Annuisco con frenesia, dicendole la completa verità: «Assolutamente».

«Beh... Voleva truffarci per una cazzata» si giustifica, «A proposito, mi passi le ciambelle?».

Cosa non si fa per il cibo...
Si vede proprio che siamo migliori amiche; abbiamo gli stessi principi.

Evviva il motto: prima il cibo, poi il dovere e infine di nuovo il cibo.

Le porgo la busta straripante, rubandone una. Ora che il caldo di luglio sta lasciando spazio ad agosto, la terribile afa estiva sembra dissiparsi giorno dopo giorno.
E questo significa soltanto una cosa: ci avviciniamo all'inverno e la mia fame aumenta.

A dismisura.

Potrei benissimo paragonarmi ad un orso che racimola grasso per andare in letargo, con la sola differenza che io mangio letteralmente ventiquattro ore su ventiquattro e non dormo quasi mai.

Non capisco proprio perché il mio cervello si rifiuti di riposare quando può.
Invece, mi fa passare intere notti in bianco, per cui il colpevole è anche Scott.

«Vuoi prendere ancora qualcosa?» le domando, osservando i due sacchetti di plastica colmi.

«No, ho un sacco di schifezze in camera».

Ci credete che lei ha la bellezza di un mini frigo vicino al letto?
È geniale.

«Quando domattina mi sveglierò con la faccia piena di brufoli, so già che mi pentirò di aver mangiato così tanto» ammetto, sbuffando.

Però... non ho assolutamente intenzione di rinunciarci. Siamo pazzi?

«Chi se ne frega» si stringe nelle spalle, «La vita è una sola».

«Sai che c'è? Hai ragione» annuisco con enfasi, mangiandomi un'altra ciambella.

Siamo sui gradini del portico e il sacchetto è vuoto.
Ops.

Quando entriamo in casa, la troviamo vuota.
I suoi genitori devono essere andati dai nonni.

«Ti fermi a cena da me?» domanda, mettendo nelle credenze ciò che abbiamo comprato.

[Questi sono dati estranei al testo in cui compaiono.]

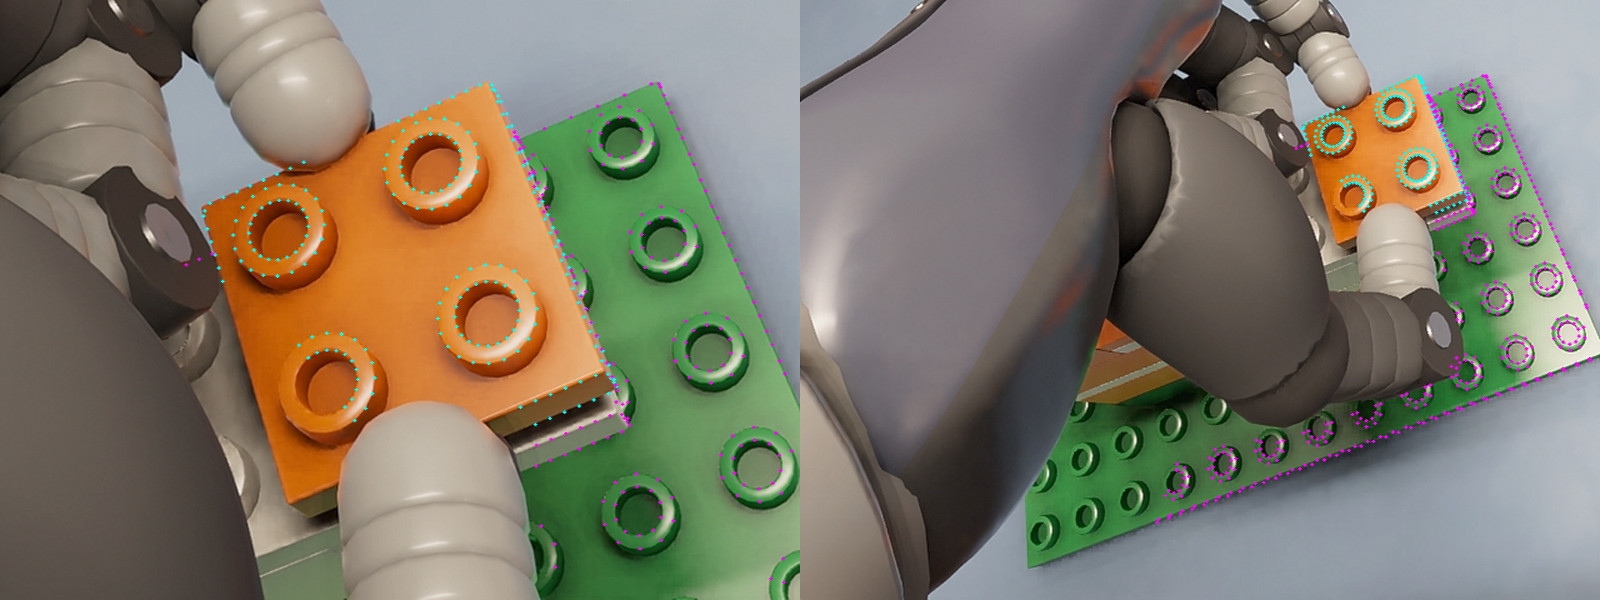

«Sì, se non è un disturbo».

Non che con Ginni si abbia bisogno di queste formalità, ma ci tengo lo stesso.
Non mi piace dare qualcosa per scontato, nemmeno quando diventa un'abitudine.

«Tu mi disturbi sempre. Una volta in più non cambia niente» mi stuzzica, scoppiando subito dopo a ridere.

Mi fingo offesa, ma il sorriso sulle labbra mi tradisce. «Sei una stronza».

«Pizza surgelata ti può andare bene? Non ho voglia di cucinare».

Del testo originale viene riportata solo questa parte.